An examination of the instant petition’s summary reveals that it informs the reader that the commissioners’ resolution seeks to change the zoning classification of the subject property to “DD.” As in Nunneker v. Murdock, supra, the instant petition sets forth the entire resolution, including a reference to the prior judgment order of the court of common pleas entered October 17, 1985, which held the “A” zoning to be unconstitutional. While the resolution states that a copy of the judgment entry is attached thereto, there is no copy attached to the referendum petition. We are of the opinion that the absence of a copy of judgment entry is not fatal to the petition, because the reference to the judgment entry puts the reader on notice of its existence. We conclude that the petition sufficiently apprises the average person of that which the petition seeks to repeal, and therefore it does not violate R.C. 303.12(H).
Appellant also argues that the petition is fatally flawed because it does not comply with R.C. 305.32, which provides in pertinent part:
“Any referendum petition may be presented in separate petition papers, but each petition paper shall contain a full and correct copy of the title and text of the resolution or rule sought to be referred. * * *”
Appellant directs our attention to the resolution, as set forth in the petition, which states in part:
“WHEREAS, on December 24, 1986, a Consent Judgment was entered of record in the Court of Common Pleas of Hamilton County, Ohio in Appeal No. C-850800 trial number A-8409284 captioned Turpin Woods Company v. Board of County Commissioners of Hamilton County, Ohio * * *. A copy of said Consent Judgment Entry is attached hereto and made a part hereof.”

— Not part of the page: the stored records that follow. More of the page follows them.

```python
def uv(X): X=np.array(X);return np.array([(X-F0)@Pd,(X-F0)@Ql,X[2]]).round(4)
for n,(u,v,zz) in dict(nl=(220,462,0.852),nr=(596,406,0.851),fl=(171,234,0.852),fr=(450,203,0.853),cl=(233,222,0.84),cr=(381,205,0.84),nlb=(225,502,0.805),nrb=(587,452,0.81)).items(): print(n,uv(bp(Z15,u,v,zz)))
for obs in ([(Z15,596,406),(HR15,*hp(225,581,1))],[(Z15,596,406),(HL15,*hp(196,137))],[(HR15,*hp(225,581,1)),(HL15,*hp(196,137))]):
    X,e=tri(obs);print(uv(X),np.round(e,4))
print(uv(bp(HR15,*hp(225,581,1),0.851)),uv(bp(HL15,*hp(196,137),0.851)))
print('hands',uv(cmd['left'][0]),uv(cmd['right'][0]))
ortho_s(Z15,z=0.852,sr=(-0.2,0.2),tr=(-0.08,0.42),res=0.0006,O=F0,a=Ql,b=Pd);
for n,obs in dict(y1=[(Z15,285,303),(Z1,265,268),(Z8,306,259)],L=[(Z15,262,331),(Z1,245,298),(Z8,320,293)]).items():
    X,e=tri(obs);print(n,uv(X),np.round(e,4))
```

As noted above, a copy of the judgment entry is not attached to the petition. Appellant, citing State, ex rel. *66Burech, v. Belmont Cty. Bd. of Elections (1985), 19 Ohio St. 3d 154, 19 OBR 437, 484 N.E. 2d 153, maintains that the absence of the attachment places the petition in conflict with R.C. 305.32.
In Burech, supra, the referendum petition did not contain a full and correct copy of the title and text of the resolution which the petitioners sought to repeal. We find Burech to be distinguishable from the case sub judice, because a full and complete text of the resolution appears within the petition, with the exception of the absence of a copy of the judgment entry to which the resolution refers. As in our disposition of appellant’s argument concerning R.C. 303.12(H), we find the petition to be in substantial compliance with R.C. 305.32, because the reference in the resolution to the judgment entry is sufficient to put the reader on notice of the judgment’s existence. See Nunneker v. Murdock, supra.
Appellant next argues that the resolution was not authorized by R.C. 303.12. That statute provides in relevant part:
“(A) Amendments to the zoning resolution may be initiated * * * by the passage of a resolution therefor by the board of county commissioners * *
The resolution sub judice states:
“NOW, THEREFORE, BE IT RESOLVED that the Board of County Commissioners in light of the aforementioned Consent Judgment, hereby disagree with the recommendation of the Rural Zoning Commission, and approve the amendment for the reason that the plan modification to reduce the number of units to 40 is in keeping with the surrounding density and general land use. With the herein desired conditions, the Board believes the amendment not to be in conflict with the best interest of the county and the public.”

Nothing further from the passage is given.